Joyau Second Empire de Vannes, la préfecture du Morbihan arbore un pastiche Louis XIII remarquable, couronné d'un fronton sculpté à l'effigie des héros bretons Nominoë et Alain Barbe-Torte.
Au cœur de Vannes, capitale du département du Morbihan, la préfecture s'impose comme l'un des édifices institutionnels les plus élégants de la Bretagne du XIXe siècle. Construite en 1865 dans un style qui emprunte délibérément au vocabulaire architectural de Louis XIII, elle témoigne de la volonté du Second Empire d'inscrire ses grandes administrations dans une esthétique de prestige et de continuité historique. Loin d'être un simple bâtiment administratif, elle constitue un véritable manifeste architectural et identitaire. Ce qui distingue immédiatement l'édifice, c'est la richesse de son programme sculpté. Le fronton arrondi du pavillon central, œuvre du sculpteur Le Merle exécutée en 1864, représente l'aigle impérial encadré de deux figures armées incarnant Nominoë et Alain Barbe-Torte, figures tutélaires de l'indépendance bretonne. Ce mélange audacieux entre symboles bonapartistes et références à l'histoire régionale reflète la complexité des rapports entre Paris et la Bretagne au mitan du XIXe siècle. L'intérieur réserve également de belles surprises. Le rez-de-chaussée du corps principal, entièrement dédié aux pièces d'apparat, offre une succession d'espaces solennels dont la salle des délibérations du conseil, remise à neuf et décorée par Bompard, peintre de la Marine, à l'occasion de la visite du roi du Cambodge en 1948. La rampe de l'escalier principal, forgée par Albert Lefebvre, ajoute une touche de raffinement artisanal à l'ensemble.

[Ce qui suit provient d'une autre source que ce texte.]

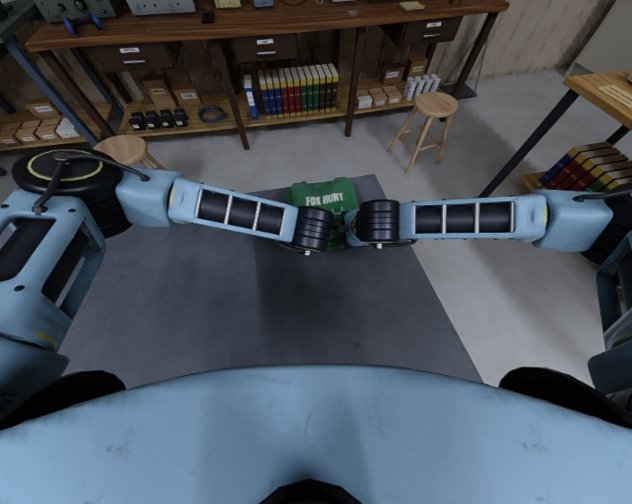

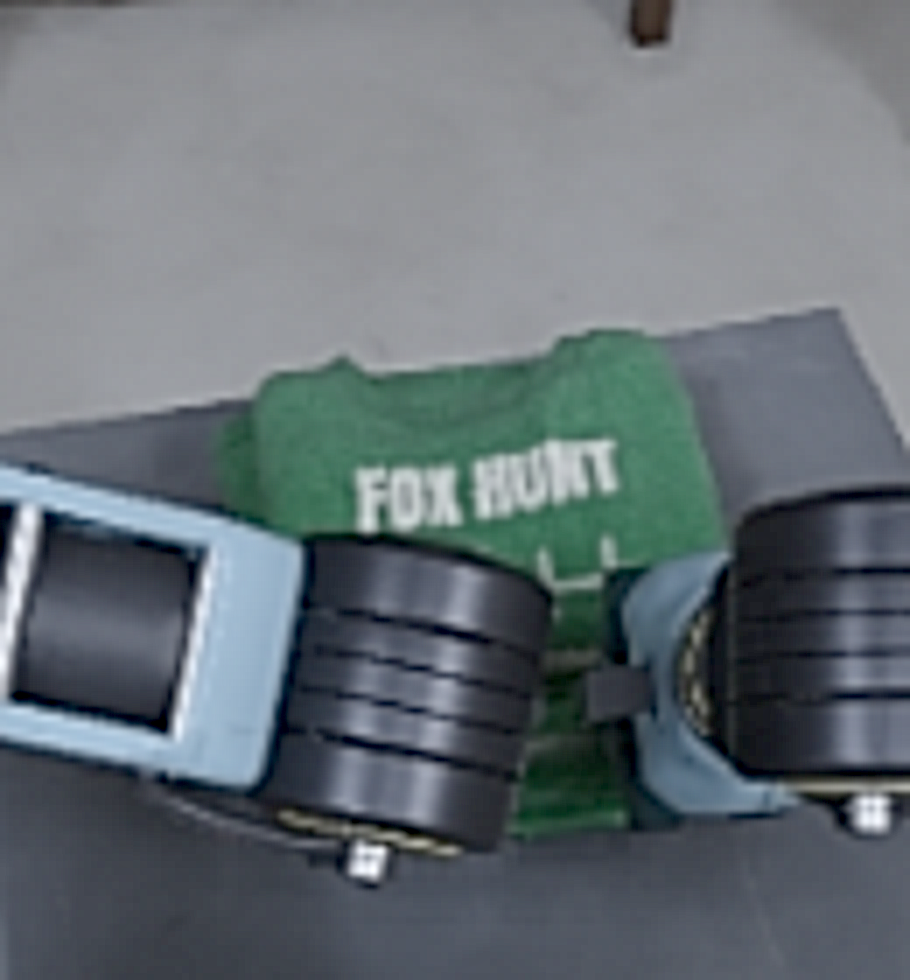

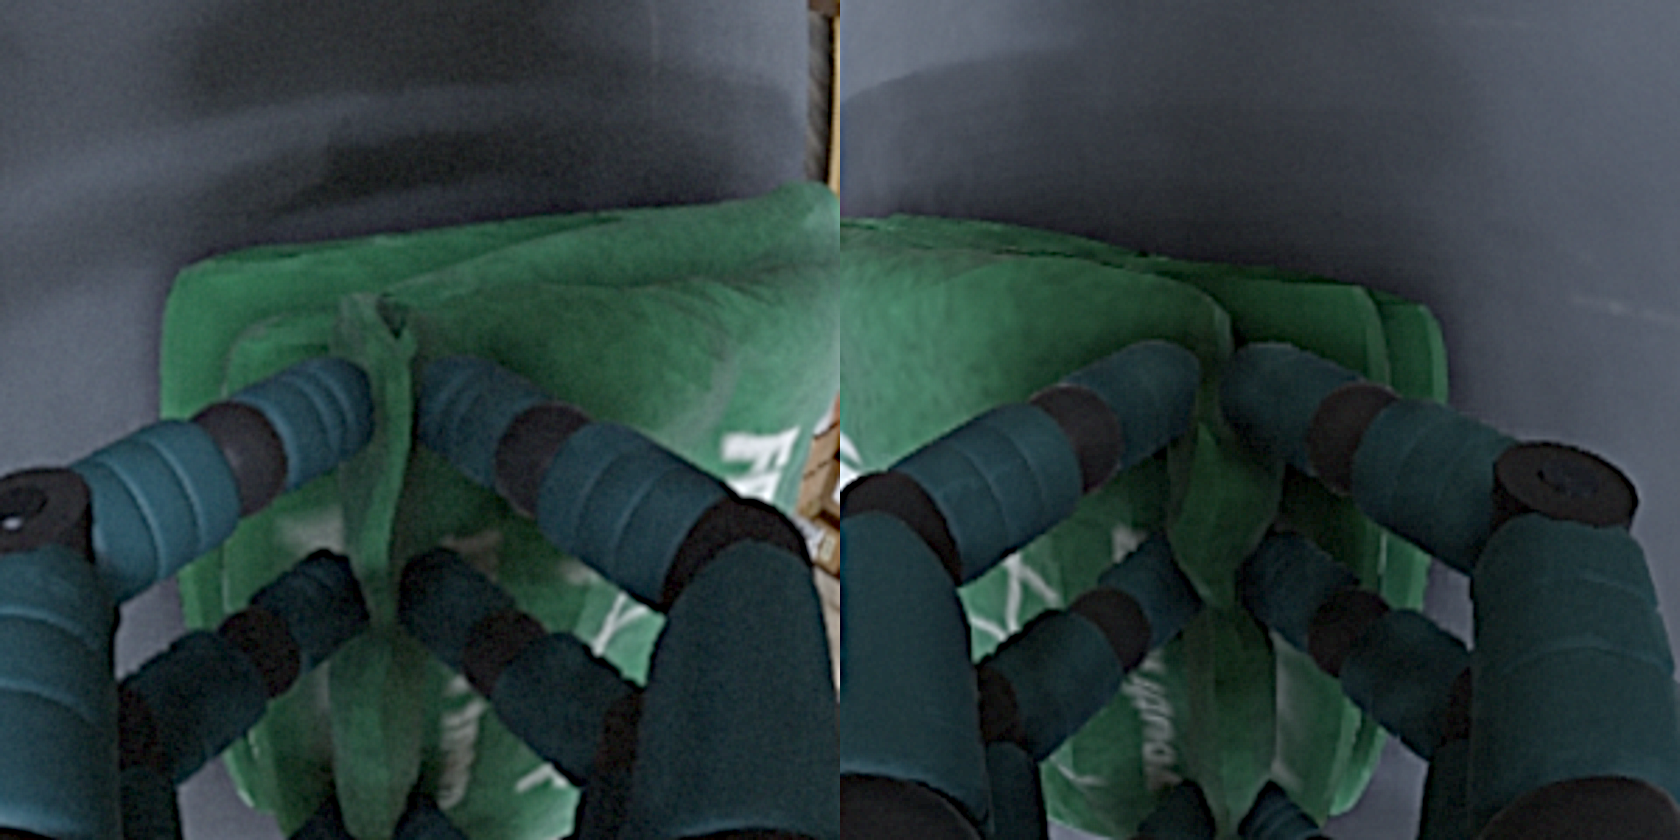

L'édifice s'inscrit dans un parc dessiné entre 1863 et 1865 par le paysagiste anglais John Wallen, dont le tracé romantique contraste harmonieusement avec la rigueur symétrique des façades. Ce cadre végétal constitue l'un des espaces verts les plus agréables du centre de Vannes, invitant à une promenade hors du temps à deux pas des remparts médiévaux de la ville.
La préfecture de Vannes est un exemple caractéristique du pastiche Louis XIII tel que le pratiquait l'architecture officielle française sous le Second Empire. L'édifice principal s'articule autour d'un corps central surélevé, surmonté d'un comble mansardé et couronné d'un fronton arrondi orné de sculptures — l'aigle impérial flanqué de Nominoë et Alain Barbe-Torte. Un œil-de-bœuf, motif récurrent du vocabulaire classique français, éclaire la coupole qui coiffe le pavillon central. Deux ailes symétriques encadrent une cour d'honneur, conférant à l'ensemble cette disposition en U si caractéristique des grandes demeures aristocratiques et des bâtiments administratifs de la période. Un passage voûté, aménagé sous le pavillon gauche, assure la communication discrète avec les dépendances situées à l'arrière. La distribution intérieure répond à une logique fonctionnelle rigoureuse : le rez-de-chaussée du bâtiment principal est exclusivement réservé aux pièces d'apparat — salon de réception, salle des délibérations, cabinet du préfet —, tandis que les ailes abritent les bureaux de l'administration et les appartements du secrétaire général. L'escalier d'honneur, dont la rampe forgée par Albert Lefebvre constitue un témoignage exceptionnel de la ferronnerie d'art du XIXe siècle, dessert cet espace représentatif avec la solennité requise. Le bâtiment des archives départementales, édifié en 1920, complète harmonieusement l'ensemble grâce à l'emploi du granit breton, matériau noble et identitaire s'il en est, qui ancre l'ensemble dans son contexte régional tout en lui apportant une note plus austère. Le parc dessiné par John Wallen, avec ses allées courbes et ses massifs d'essences variées, tempère la rigueur géométrique de l'architecture et offre à l'ensemble un écrin végétal d'inspiration romantique anglaise.